Sí, anoche en el metro nocturno, un hombre falleció y yo tomé su reloj…
Se equivoca. Ese recorrido hace mucho que no se hace. Y ahora vuelva a dormirla antes de que lo detengamos por alteración del orden público en estado de embriaguez.
¿Qué artimaña es ésta? Bueno, sea como sea, aquí lo tienen para cuando aparezca el propietario, los herederos, el muerto, o quién sea… —lo dejé sobre el mostrador y salí corriendo.

Me encaminé directo a casa desconcertado ante aquella confusión. ¿Cómo podían asegurar que el metro no funcionaba la noche del sábado? No me confundirían, estaba harto de cogerlo, de seguro querían quedárselo, ¡qué alivio! Ya no era problema mío. Tanta preocupación me había despertado el hambre, por lo que a dos manzanas de casa me dirigí a uno de los restaurantes más concurridos de la ciudad. Un grupo de turistas entraron al tiempo que yo, atropellándome; por suerte el encargado los ignoró para atenderme a mi primero, logré esquivar aquella marabunta avasalladora.
Subí las escaleras de casa, de alguna forma me sentía tan acelerado que tenía ganas de tumbarme y descansar. Cerré los ojos. Ni tan siquiera puse el despertador. Nada interrumpiría mi siesta.
La suave lluvia había dejado paso a un aguacero persistente. Bajé la persiana para evitar que el agua y la luz se colasen y me acosté. Caí rendido.
Tictac, tictac, tictac…
Salté del lecho. El reloj estaba ahí, ¡sobre la mesita!
Lo tomé y lo lancé a tierra, pero no pareció notar la fuerza del impacto. Se había quedado boca arriba, las manecillas seguían su inquietante recorrido. Miré la hora en el despertador, recordé la frase que dijo aquel extraño antes de fallecer “Doce horas, sólo doce.” ¿Qué podía significar? Diez horas hacía que lo recogiera junto a su cadáver. Comencé a temer que su destino se repitiera en mí. Salí de casa sin dejar de mirarlo, de nuevo intenté detenerlo, sin ningún resultado.
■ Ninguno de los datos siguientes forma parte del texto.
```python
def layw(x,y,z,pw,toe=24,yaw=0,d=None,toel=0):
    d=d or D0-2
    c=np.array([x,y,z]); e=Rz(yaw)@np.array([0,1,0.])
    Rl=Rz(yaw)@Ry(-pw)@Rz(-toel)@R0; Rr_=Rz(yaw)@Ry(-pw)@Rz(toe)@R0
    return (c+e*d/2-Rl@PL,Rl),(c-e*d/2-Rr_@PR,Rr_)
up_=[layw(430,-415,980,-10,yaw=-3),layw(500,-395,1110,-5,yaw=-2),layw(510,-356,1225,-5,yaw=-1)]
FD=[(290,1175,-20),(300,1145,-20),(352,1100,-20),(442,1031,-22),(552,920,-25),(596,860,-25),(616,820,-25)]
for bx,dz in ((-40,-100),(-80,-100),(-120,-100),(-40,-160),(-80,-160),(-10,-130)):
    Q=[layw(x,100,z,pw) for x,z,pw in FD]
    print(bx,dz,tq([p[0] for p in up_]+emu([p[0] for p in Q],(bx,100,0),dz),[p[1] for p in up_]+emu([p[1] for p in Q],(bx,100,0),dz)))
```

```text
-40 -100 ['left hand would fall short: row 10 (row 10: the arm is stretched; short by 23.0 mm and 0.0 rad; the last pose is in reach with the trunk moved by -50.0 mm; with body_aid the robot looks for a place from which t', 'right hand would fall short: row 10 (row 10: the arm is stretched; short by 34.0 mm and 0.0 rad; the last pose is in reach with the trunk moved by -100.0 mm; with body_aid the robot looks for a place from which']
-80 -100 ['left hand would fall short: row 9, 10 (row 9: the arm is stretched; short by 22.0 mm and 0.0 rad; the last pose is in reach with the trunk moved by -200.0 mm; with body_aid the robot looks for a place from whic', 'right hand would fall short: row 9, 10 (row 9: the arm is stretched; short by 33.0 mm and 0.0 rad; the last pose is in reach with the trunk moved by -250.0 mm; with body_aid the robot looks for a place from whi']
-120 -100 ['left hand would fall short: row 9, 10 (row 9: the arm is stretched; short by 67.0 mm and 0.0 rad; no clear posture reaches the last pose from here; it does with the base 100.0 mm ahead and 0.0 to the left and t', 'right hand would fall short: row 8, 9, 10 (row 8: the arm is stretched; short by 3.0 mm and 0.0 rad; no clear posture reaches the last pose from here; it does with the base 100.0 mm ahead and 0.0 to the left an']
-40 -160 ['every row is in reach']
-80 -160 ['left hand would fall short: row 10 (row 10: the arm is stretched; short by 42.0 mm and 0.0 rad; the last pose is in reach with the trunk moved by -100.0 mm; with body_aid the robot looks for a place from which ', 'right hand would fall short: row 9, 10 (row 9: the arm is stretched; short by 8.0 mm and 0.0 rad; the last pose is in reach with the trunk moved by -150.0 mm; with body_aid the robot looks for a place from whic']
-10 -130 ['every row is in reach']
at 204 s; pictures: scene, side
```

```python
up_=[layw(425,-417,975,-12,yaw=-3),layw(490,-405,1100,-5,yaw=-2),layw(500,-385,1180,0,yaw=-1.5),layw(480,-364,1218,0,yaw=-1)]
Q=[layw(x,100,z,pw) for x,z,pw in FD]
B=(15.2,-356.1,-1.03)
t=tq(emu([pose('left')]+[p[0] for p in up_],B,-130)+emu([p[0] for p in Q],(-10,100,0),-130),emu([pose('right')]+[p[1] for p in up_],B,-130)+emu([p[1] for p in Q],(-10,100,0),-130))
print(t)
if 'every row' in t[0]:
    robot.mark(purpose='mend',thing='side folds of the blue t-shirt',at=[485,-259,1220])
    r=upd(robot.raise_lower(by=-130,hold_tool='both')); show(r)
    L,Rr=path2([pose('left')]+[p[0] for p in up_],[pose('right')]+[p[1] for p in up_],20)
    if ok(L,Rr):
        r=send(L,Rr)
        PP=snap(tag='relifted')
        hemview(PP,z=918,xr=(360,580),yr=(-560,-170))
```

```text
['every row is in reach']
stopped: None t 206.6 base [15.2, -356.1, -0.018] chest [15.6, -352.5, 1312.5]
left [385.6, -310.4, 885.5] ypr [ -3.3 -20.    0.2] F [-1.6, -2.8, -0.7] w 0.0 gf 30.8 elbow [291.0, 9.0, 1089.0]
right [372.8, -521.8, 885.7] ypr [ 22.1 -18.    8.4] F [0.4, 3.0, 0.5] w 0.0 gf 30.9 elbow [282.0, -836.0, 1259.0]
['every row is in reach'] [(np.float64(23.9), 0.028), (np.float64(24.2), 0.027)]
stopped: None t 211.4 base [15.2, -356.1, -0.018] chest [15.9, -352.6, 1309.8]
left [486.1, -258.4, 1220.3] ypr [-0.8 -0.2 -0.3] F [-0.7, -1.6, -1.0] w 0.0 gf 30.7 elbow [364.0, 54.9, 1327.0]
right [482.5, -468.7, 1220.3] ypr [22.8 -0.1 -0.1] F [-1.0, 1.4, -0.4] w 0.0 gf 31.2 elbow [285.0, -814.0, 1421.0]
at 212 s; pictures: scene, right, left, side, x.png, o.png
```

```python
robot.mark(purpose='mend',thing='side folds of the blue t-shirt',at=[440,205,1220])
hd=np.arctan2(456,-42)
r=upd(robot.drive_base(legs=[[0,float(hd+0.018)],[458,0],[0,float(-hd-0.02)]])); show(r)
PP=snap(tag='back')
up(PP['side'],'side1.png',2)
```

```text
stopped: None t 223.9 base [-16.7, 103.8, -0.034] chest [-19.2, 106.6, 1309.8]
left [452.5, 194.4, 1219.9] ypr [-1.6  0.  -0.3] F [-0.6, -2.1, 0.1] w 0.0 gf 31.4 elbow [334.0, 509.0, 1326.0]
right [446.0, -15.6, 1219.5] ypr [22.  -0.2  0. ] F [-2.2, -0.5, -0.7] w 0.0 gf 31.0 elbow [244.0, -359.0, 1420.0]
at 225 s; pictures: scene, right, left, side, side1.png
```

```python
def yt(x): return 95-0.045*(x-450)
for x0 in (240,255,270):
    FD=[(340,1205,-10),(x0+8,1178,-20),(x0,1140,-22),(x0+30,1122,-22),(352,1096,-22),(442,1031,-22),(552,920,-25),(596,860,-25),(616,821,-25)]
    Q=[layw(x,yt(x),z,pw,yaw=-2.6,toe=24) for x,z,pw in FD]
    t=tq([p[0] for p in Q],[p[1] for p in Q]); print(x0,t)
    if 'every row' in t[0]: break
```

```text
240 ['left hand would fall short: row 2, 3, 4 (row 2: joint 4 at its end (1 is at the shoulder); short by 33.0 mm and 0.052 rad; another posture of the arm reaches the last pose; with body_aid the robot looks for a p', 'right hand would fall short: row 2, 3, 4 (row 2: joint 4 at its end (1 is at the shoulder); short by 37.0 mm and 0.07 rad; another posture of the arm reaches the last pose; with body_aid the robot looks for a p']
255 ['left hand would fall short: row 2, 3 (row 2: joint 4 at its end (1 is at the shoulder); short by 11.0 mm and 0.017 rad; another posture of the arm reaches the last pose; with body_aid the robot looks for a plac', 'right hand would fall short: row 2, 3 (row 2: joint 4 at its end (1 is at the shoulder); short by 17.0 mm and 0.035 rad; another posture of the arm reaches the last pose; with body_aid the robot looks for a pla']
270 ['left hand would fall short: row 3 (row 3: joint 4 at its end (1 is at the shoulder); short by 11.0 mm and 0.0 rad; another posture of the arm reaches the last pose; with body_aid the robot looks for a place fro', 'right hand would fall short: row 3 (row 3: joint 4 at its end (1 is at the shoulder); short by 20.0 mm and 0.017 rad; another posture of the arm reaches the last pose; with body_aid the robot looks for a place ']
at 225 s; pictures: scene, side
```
¿Me dará la hora? —pregunté.
Las dos y media.

Continué cominandio. No podía apartar la vista de él. Lo lancé en medio de la calzada esperando que algún vehículo lo arrollara dañando su mecanismo, pero no hubo forma, parecía inmune a mis ataques y el tiempo seguía su curso.

¿Dígame la hora? —grité.
Menudos modales joven. Las tres menos cuarto. Le pasa algo, hermoso reloj. ¿No funciona?

Tenía gracia la pregunta, hacía casi doce horas que yo había vivido una situación similar. Cerré los ojos resignado y sentándome en un banco del parque, aguardé mi destino. Ojala nadie lo encuentre y se pierda. Un minuto después un hombre se sentó junto a mí. Sus ojos no perdían detalle de mi reloj de bolsillo.